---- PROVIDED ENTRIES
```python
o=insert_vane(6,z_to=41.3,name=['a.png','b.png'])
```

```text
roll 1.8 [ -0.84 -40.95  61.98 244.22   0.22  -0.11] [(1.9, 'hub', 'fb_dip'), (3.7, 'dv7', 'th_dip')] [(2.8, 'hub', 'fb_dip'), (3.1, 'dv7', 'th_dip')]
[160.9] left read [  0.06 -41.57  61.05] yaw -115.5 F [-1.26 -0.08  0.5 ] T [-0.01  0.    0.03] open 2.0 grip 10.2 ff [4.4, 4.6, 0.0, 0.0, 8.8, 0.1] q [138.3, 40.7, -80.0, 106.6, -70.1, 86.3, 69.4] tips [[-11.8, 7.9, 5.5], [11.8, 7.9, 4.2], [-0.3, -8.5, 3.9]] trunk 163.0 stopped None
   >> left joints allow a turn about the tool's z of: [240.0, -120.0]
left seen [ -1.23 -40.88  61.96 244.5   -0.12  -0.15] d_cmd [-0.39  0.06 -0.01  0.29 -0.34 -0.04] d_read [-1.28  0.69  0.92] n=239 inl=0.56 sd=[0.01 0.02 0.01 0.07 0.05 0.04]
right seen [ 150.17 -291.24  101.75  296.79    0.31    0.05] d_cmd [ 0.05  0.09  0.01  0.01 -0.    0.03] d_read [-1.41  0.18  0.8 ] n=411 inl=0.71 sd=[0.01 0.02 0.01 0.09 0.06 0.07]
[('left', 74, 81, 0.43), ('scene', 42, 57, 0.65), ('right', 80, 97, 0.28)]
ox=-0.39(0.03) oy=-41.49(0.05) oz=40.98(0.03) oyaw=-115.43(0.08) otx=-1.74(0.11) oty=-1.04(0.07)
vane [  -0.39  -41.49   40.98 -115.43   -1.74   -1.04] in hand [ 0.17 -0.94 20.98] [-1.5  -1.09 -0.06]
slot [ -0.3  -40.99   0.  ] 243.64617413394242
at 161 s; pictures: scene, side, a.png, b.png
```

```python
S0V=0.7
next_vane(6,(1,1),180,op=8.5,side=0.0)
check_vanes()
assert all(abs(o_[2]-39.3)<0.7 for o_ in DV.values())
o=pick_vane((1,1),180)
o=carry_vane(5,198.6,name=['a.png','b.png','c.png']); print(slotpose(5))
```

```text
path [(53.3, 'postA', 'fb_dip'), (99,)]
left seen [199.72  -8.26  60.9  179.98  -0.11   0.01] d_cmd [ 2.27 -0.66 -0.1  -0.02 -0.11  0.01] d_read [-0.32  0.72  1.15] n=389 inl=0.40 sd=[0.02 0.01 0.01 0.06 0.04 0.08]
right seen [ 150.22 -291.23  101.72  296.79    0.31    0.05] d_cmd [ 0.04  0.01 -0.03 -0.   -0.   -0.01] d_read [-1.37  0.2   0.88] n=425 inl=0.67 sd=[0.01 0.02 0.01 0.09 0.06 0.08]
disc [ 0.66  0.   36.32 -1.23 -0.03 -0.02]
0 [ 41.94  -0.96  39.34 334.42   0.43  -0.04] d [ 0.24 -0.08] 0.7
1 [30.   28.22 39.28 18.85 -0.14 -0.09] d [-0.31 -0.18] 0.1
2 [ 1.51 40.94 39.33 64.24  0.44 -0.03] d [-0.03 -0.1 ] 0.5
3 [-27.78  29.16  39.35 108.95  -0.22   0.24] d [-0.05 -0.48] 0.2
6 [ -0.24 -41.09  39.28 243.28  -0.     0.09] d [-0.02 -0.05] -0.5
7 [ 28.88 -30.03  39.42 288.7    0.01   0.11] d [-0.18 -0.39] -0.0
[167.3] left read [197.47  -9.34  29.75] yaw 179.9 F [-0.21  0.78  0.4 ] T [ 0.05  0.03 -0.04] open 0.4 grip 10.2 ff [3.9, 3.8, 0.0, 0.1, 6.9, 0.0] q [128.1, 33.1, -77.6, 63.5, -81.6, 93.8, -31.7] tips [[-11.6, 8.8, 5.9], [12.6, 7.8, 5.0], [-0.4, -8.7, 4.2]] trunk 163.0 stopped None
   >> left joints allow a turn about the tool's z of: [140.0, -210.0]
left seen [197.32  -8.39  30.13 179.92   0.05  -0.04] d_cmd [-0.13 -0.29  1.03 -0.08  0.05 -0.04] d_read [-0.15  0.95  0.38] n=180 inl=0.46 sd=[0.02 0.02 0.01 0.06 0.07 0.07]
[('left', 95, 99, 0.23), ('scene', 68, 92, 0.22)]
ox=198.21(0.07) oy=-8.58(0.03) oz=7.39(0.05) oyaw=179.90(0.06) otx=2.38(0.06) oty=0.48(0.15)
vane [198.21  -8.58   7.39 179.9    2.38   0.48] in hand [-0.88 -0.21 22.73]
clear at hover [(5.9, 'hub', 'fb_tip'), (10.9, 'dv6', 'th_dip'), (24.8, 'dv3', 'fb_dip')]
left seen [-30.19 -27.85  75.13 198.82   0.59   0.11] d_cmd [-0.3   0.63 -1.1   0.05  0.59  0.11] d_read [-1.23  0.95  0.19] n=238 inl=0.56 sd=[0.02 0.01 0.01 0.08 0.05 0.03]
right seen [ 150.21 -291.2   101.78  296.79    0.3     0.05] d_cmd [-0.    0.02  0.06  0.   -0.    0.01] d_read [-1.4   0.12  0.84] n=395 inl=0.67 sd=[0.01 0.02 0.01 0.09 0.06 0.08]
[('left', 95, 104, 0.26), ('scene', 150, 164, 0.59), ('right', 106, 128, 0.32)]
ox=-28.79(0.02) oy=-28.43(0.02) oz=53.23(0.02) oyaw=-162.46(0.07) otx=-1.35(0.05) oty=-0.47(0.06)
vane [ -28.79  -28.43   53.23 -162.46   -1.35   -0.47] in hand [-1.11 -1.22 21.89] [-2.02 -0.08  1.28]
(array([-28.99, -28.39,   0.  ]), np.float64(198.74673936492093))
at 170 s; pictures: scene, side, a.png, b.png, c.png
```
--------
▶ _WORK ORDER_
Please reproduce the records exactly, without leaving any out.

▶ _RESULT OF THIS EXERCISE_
```python
o=insert_vane(6,z_to=41.3,name=['a.png','b.png'])
```

```text
roll 1.8 [ -0.84 -40.95  61.98 244.22   0.22  -0.11] [(1.9, 'hub', 'fb_dip'), (3.7, 'dv7', 'th_dip')] [(2.8, 'hub', 'fb_dip'), (3.1, 'dv7', 'th_dip')]
[160.9] left read [  0.06 -41.57  61.05] yaw -115.5 F [-1.26 -0.08  0.5 ] T [-0.01  0.    0.03] open 2.0 grip 10.2 ff [4.4, 4.6, 0.0, 0.0, 8.8, 0.1] q [138.3, 40.7, -80.0, 106.6, -70.1, 86.3, 69.4] tips [[-11.8, 7.9, 5.5], [11.8, 7.9, 4.2], [-0.3, -8.5, 3.9]] trunk 163.0 stopped None
   >> left joints allow a turn about the tool's z of: [240.0, -120.0]
left seen [ -1.23 -40.88  61.96 244.5   -0.12  -0.15] d_cmd [-0.39  0.06 -0.01  0.29 -0.34 -0.04] d_read [-1.28  0.69  0.92] n=239 inl=0.56 sd=[0.01 0.02 0.01 0.07 0.05 0.04]
right seen [ 150.17 -291.24  101.75  296.79    0.31    0.05] d_cmd [ 0.05  0.09  0.01  0.01 -0.    0.03] d_read [-1.41  0.18  0.8 ] n=411 inl=0.71 sd=[0.01 0.02 0.01 0.09 0.06 0.07]
[('left', 74, 81, 0.43), ('scene', 42, 57, 0.65), ('right', 80, 97, 0.28)]
ox=-0.39(0.03) oy=-41.49(0.05) oz=40.98(0.03) oyaw=-115.43(0.08) otx=-1.74(0.11) oty=-1.04(0.07)
vane [  -0.39  -41.49   40.98 -115.43   -1.74   -1.04] in hand [ 0.17 -0.94 20.98] [-1.5  -1.09 -0.06]
slot [ -0.3  -40.99   0.  ] 243.64617413394242
at 161 s; pictures: scene, side, a.png, b.png
```

```python
S0V=0.7
next_vane(6,(1,1),180,op=8.5,side=0.0)
check_vanes()
assert all(abs(o_[2]-39.3)<0.7 for o_ in DV.values())
o=pick_vane((1,1),180)
o=carry_vane(5,198.6,name=['a.png','b.png','c.png']); print(slotpose(5))
```

```text
path [(53.3, 'postA', 'fb_dip'), (99,)]
left seen [199.72  -8.26  60.9  179.98  -0.11   0.01] d_cmd [ 2.27 -0.66 -0.1  -0.02 -0.11  0.01] d_read [-0.32  0.72  1.15] n=389 inl=0.40 sd=[0.02 0.01 0.01 0.06 0.04 0.08]
right seen [ 150.22 -291.23  101.72  296.79    0.31    0.05] d_cmd [ 0.04  0.01 -0.03 -0.   -0.   -0.01] d_read [-1.37  0.2   0.88] n=425 inl=0.67 sd=[0.01 0.02 0.01 0.09 0.06 0.08]
disc [ 0.66  0.   36.32 -1.23 -0.03 -0.02]
0 [ 41.94  -0.96  39.34 334.42   0.43  -0.04] d [ 0.24 -0.08] 0.7
1 [30.   28.22 39.28 18.85 -0.14 -0.09] d [-0.31 -0.18] 0.1
2 [ 1.51 40.94 39.33 64.24  0.44 -0.03] d [-0.03 -0.1 ] 0.5
3 [-27.78  29.16  39.35 108.95  -0.22   0.24] d [-0.05 -0.48] 0.2
6 [ -0.24 -41.09  39.28 243.28  -0.     0.09] d [-0.02 -0.05] -0.5
7 [ 28.88 -30.03  39.42 288.7    0.01   0.11] d [-0.18 -0.39] -0.0
[167.3] left read [197.47  -9.34  29.75] yaw 179.9 F [-0.21  0.78  0.4 ] T [ 0.05  0.03 -0.04] open 0.4 grip 10.2 ff [3.9, 3.8, 0.0, 0.1, 6.9, 0.0] q [128.1, 33.1, -77.6, 63.5, -81.6, 93.8, -31.7] tips [[-11.6, 8.8, 5.9], [12.6, 7.8, 5.0], [-0.4, -8.7, 4.2]] trunk 163.0 stopped None
   >> left joints allow a turn about the tool's z of: [140.0, -210.0]
left seen [197.32  -8.39  30.13 179.92   0.05  -0.04] d_cmd [-0.13 -0.29  1.03 -0.08  0.05 -0.04] d_read [-0.15  0.95  0.38] n=180 inl=0.46 sd=[0.02 0.02 0.01 0.06 0.07 0.07]
[('left', 95, 99, 0.23), ('scene', 68, 92, 0.22)]
ox=198.21(0.07) oy=-8.58(0.03) oz=7.39(0.05) oyaw=179.90(0.06) otx=2.38(0.06) oty=0.48(0.15)
vane [198.21  -8.58   7.39 179.9    2.38   0.48] in hand [-0.88 -0.21 22.73]
clear at hover [(5.9, 'hub', 'fb_tip'), (10.9, 'dv6', 'th_dip'), (24.8, 'dv3', 'fb_dip')]
left seen [-30.19 -27.85  75.13 198.82   0.59   0.11] d_cmd [-0.3   0.63 -1.1   0.05  0.59  0.11] d_read [-1.23  0.95  0.19] n=238 inl=0.56 sd=[0.02 0.01 0.01 0.08 0.05 0.03]
right seen [ 150.21 -291.2   101.78  296.79    0.3     0.05] d_cmd [-0.    0.02  0.06  0.   -0.    0.01] d_read [-1.4   0.12  0.84] n=395 inl=0.67 sd=[0.01 0.02 0.01 0.09 0.06 0.08]
[('left', 95, 104, 0.26), ('scene', 150, 164, 0.59), ('right', 106, 128, 0.32)]
ox=-28.79(0.02) oy=-28.43(0.02) oz=53.23(0.02) oyaw=-162.46(0.07) otx=-1.35(0.05) oty=-0.47(0.06)
vane [ -28.79  -28.43   53.23 -162.46   -1.35   -0.47] in hand [-1.11 -1.22 21.89] [-2.02 -0.08  1.28]
(array([-28.99, -28.39,   0.  ]), np.float64(198.74673936492093))
at 170 s; pictures: scene, side, a.png, b.png, c.png
```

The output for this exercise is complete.